Mentari pagi itu, dengan sombong menyeringai seperti hendak menelan seluruh hamparan bumi yang disinarinya. Tak ada sedikit mendung pun yang berani menghalangi sang raja angkasa itu. Sehingga dengan bebasnya, menerobos rimbun dedaunan di sepanjang jalan.
Kesibukan kota kaum cendekia pagi itu sungguh sumringah. Anak-anak dengan seragam merah putih atau biru, berebut depan dengan sepeda mini mereka. Tak peduli badan basah berkeringat, mereka gembira. Mungkin sesampainya di sekolah baru mereka akan merasa kelelahan dan kipas-kipas, kemudian ngantuk saat guru mendiktekan angka-angka. Mereka satu-satunya kelompok masyarakat kota ini yang tidak pernah menilai serius persoalan. Saat orang dewasa berpikir keras tentang bertahan hidup dalam kondisi yang menjepit, mereka masih saja riang bermain.
Saat pukul 10.30 WIB, banyak mahasiswa sudah berkumpul di Tugu Peringatan. Perempatan Tugu Peringatan ini memang sangat strategis untuk mengumpulkan banyak orang dari segala penjuru. Selain karena letaknya di tengah-tengah kota, juga karena area yang cukup luas. Jika tengah perempatan itu penuh, kira-kira bisa menampung hampir seribu orang. Beberapa rombongan telah bergabung, perbedaan seragam dan bendera sepertinya sudah tak jadi soal. Karena mereka memiliki satu kepentingan, semua perbedaan itu bisa ditanggalkan sejenak.
Beberapa orang yang sepertinya pimpinan masing-masing kelompok berkumpul.
"Kita tunggu sebentar lagi, rombongan dari utara masih dalam perjalanan."
"Berapa jumlah mereka?"
"Kemarin, korlapnya menyatakan siap membawa seratus orang."

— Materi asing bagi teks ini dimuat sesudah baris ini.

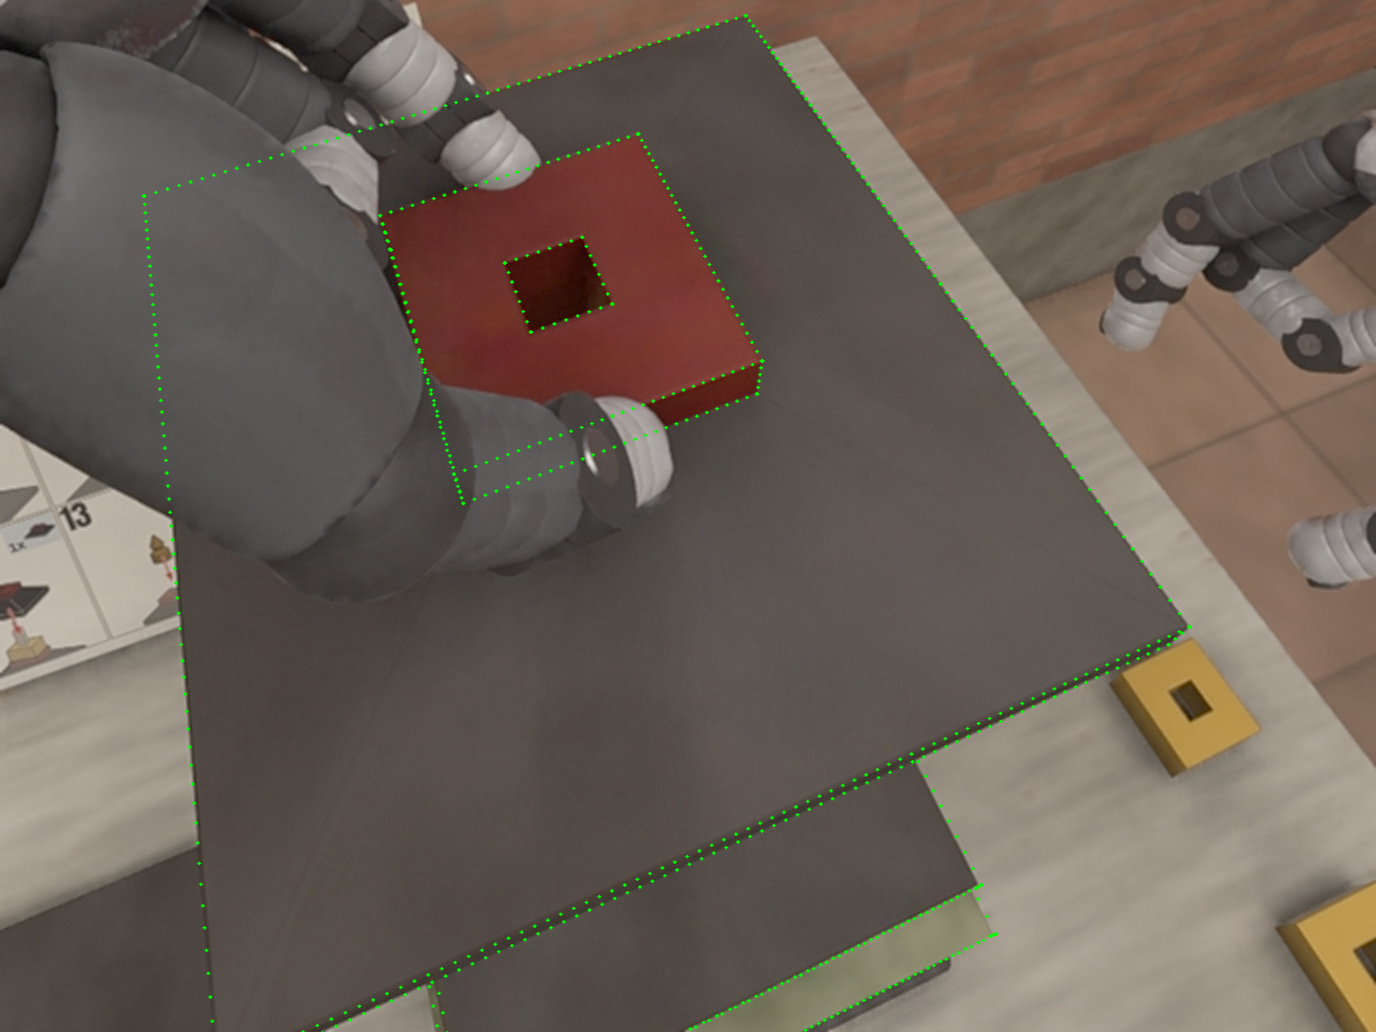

"Baiklah. Kalau begitu sudah cukup kuat. Begitu mereka sampai, kita langsung koordinasi dan mulai aksinya."
***
Tiga orang di pinggir jalan ujung perempatan tengah asik memperhatikan para demonstran yang sedang mempersiapkan diri. Kehadiran mereka sangat wajar, sehingga tidak begitu menarik perhatian. Tapi dengan seksama, mereka tengah memperhitungkan gerakan massa yang kini mulai menggelumbung di tengah perempatan Tugu Peringatan itu.
"Wah, mereka kayaknya merencanakan untuk melakukan longmarch. Kita harus mengikutinya" Panji masih bersantai.

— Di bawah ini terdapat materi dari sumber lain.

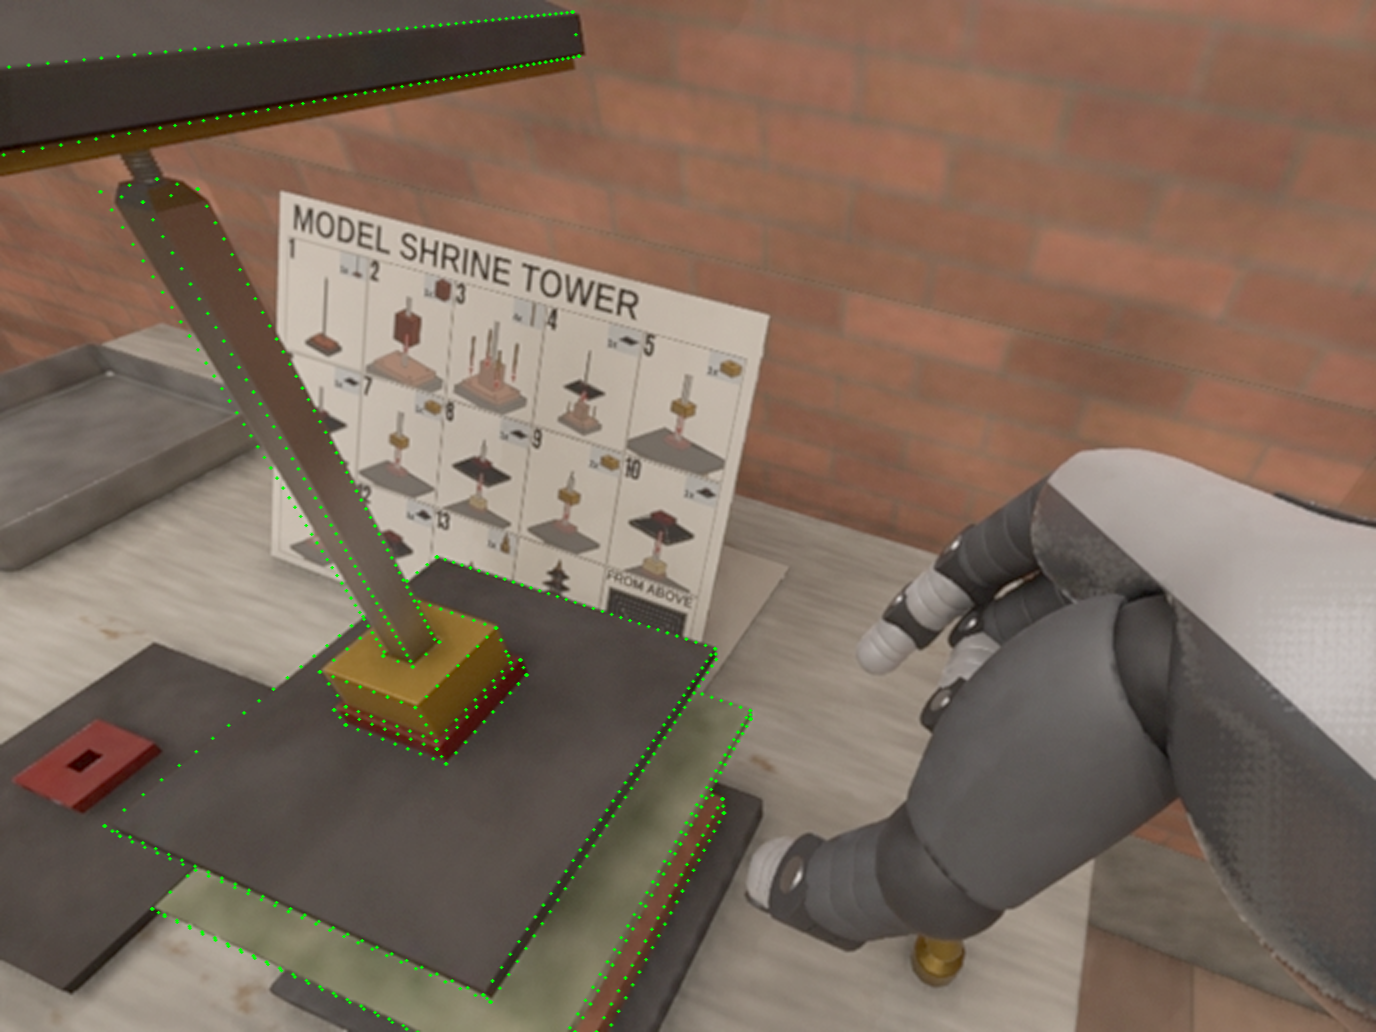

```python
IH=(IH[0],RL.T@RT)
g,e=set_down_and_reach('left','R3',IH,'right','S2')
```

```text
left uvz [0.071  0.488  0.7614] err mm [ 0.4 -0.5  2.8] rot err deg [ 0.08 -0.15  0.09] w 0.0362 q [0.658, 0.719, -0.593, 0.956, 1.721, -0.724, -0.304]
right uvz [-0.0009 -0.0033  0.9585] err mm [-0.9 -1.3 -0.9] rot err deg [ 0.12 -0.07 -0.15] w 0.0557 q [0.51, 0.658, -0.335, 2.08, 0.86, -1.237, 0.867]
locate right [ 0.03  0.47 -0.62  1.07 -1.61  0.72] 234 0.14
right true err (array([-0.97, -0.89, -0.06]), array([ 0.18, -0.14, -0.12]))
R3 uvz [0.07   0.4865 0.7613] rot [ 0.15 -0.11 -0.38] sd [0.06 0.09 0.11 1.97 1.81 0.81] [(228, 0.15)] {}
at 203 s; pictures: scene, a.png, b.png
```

"Iya, padahal jika tetap di sini, itu lebih mempermudah kita untuk mendapat keuntungan." Sawung menyahut sepontan. Meski ada ketidak senangan, tapi dia agaknya tidak begitu mempermasalahkan.
"Ya, apa boleh buat, itu sudah resiko pekerjaan kita." Panji membetulkan letak topinya, yang jika hanya sekilas dilihat, sulit bagi orang untuk langsung mengenali wajahnya.
"Apapunlah! Demi anak istri di rumah, kita memang harus pandai-pndai memanfaatkan keadaan." Seno menyahut, kemudian mengisap dalam-dalam rokok kreteknya.
***
Di angkringan pojok pasar Gede, dua orang dengan penampilan sederhana tengah menikmati jahe hangat.
"Besok senin, akan ada demo besar-besaran, katanya gabungan kampus-kampus di kota ini." Sambil menghirup wedang jahenya, orang bertopi yang baru datang membagi informasi.
"Wah bagus itu, tapi dari mana kamu dapat info ini? Jangan-jangan kayak kemarin itu. Ternyata yang demo cuman dikit. Gak ada greget. Aku jadi rugi." Teman ngobrolnya yang datang lebih awal mencoba memastikan.
"Jangan khawatir. Untuk info yang satu ini, aku jamin valid. Kemarin aku dengar langsung dari anak kos dekat rumahku yang seorang aktivis." Dengan gaya yang mantap, orang bertopi menjelaskan.
"Okelah. Kamu memang pantas jadi intel. Kita bisa persiapkan lebih matang kalau begini."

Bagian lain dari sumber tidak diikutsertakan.